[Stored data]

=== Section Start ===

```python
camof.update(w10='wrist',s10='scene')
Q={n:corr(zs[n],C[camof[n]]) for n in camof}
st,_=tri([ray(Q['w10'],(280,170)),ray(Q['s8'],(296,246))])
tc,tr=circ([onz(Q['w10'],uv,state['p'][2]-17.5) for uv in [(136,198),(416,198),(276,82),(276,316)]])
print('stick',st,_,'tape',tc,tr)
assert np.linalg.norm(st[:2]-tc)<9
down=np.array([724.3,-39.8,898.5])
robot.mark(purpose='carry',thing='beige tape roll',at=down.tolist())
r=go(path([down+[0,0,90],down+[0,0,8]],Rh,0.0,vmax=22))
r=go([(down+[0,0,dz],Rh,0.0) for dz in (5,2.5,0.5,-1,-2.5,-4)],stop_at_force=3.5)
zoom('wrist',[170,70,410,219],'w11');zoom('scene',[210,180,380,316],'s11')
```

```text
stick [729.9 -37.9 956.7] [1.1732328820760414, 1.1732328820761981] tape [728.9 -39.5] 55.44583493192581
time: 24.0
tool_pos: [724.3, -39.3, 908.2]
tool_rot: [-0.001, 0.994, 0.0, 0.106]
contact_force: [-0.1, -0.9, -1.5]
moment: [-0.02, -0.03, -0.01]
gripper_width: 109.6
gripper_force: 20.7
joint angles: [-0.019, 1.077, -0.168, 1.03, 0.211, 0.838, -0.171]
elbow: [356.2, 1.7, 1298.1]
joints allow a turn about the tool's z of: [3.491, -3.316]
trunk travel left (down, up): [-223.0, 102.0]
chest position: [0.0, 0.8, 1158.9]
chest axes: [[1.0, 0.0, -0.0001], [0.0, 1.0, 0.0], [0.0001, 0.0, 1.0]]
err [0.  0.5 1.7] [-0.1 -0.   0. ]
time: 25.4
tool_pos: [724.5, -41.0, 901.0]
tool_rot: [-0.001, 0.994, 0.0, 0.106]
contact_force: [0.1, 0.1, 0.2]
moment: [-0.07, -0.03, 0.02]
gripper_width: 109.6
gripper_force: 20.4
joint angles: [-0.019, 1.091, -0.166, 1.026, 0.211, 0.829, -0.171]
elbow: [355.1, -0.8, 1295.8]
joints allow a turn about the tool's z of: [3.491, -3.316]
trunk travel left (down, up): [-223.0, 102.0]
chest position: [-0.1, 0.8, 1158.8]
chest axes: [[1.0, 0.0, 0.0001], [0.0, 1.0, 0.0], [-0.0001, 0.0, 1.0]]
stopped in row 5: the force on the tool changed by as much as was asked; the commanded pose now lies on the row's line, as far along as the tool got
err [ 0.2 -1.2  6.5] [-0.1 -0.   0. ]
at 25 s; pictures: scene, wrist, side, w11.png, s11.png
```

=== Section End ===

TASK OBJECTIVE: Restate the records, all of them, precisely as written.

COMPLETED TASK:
```python
camof.update(w10='wrist',s10='scene')
Q={n:corr(zs[n],C[camof[n]]) for n in camof}
st,_=tri([ray(Q['w10'],(280,170)),ray(Q['s8'],(296,246))])
tc,tr=circ([onz(Q['w10'],uv,state['p'][2]-17.5) for uv in [(136,198),(416,198),(276,82),(276,316)]])
print('stick',st,_,'tape',tc,tr)
assert np.linalg.norm(st[:2]-tc)<9
down=np.array([724.3,-39.8,898.5])
robot.mark(purpose='carry',thing='beige tape roll',at=down.tolist())
r=go(path([down+[0,0,90],down+[0,0,8]],Rh,0.0,vmax=22))
r=go([(down+[0,0,dz],Rh,0.0) for dz in (5,2.5,0.5,-1,-2.5,-4)],stop_at_force=3.5)
zoom('wrist',[170,70,410,219],'w11');zoom('scene',[210,180,380,316],'s11')
```

```text
stick [729.9 -37.9 956.7] [1.1732328820760414, 1.1732328820761981] tape [728.9 -39.5] 55.44583493192581
time: 24.0
tool_pos: [724.3, -39.3, 908.2]
tool_rot: [-0.001, 0.994, 0.0, 0.106]
contact_force: [-0.1, -0.9, -1.5]
moment: [-0.02, -0.03, -0.01]
gripper_width: 109.6
gripper_force: 20.7
joint angles: [-0.019, 1.077, -0.168, 1.03, 0.211, 0.838, -0.171]
elbow: [356.2, 1.7, 1298.1]
joints allow a turn about the tool's z of: [3.491, -3.316]
trunk travel left (down, up): [-223.0, 102.0]
chest position: [0.0, 0.8, 1158.9]
chest axes: [[1.0, 0.0, -0.0001], [0.0, 1.0, 0.0], [0.0001, 0.0, 1.0]]
err [0.  0.5 1.7] [-0.1 -0.   0. ]
time: 25.4
tool_pos: [724.5, -41.0, 901.0]
tool_rot: [-0.001, 0.994, 0.0, 0.106]
contact_force: [0.1, 0.1, 0.2]
moment: [-0.07, -0.03, 0.02]
gripper_width: 109.6
gripper_force: 20.4
joint angles: [-0.019, 1.091, -0.166, 1.026, 0.211, 0.829, -0.171]
elbow: [355.1, -0.8, 1295.8]
joints allow a turn about the tool's z of: [3.491, -3.316]
trunk travel left (down, up): [-223.0, 102.0]
chest position: [-0.1, 0.8, 1158.8]
chest axes: [[1.0, 0.0, 0.0001], [0.0, 1.0, 0.0], [-0.0001, 0.0, 1.0]]
stopped in row 5: the force on the tool changed by as much as was asked; the commanded pose now lies on the row's line, as far along as the tool got
err [ 0.2 -1.2  6.5] [-0.1 -0.   0. ]
at 25 s; pictures: scene, wrist, side, w11.png, s11.png
```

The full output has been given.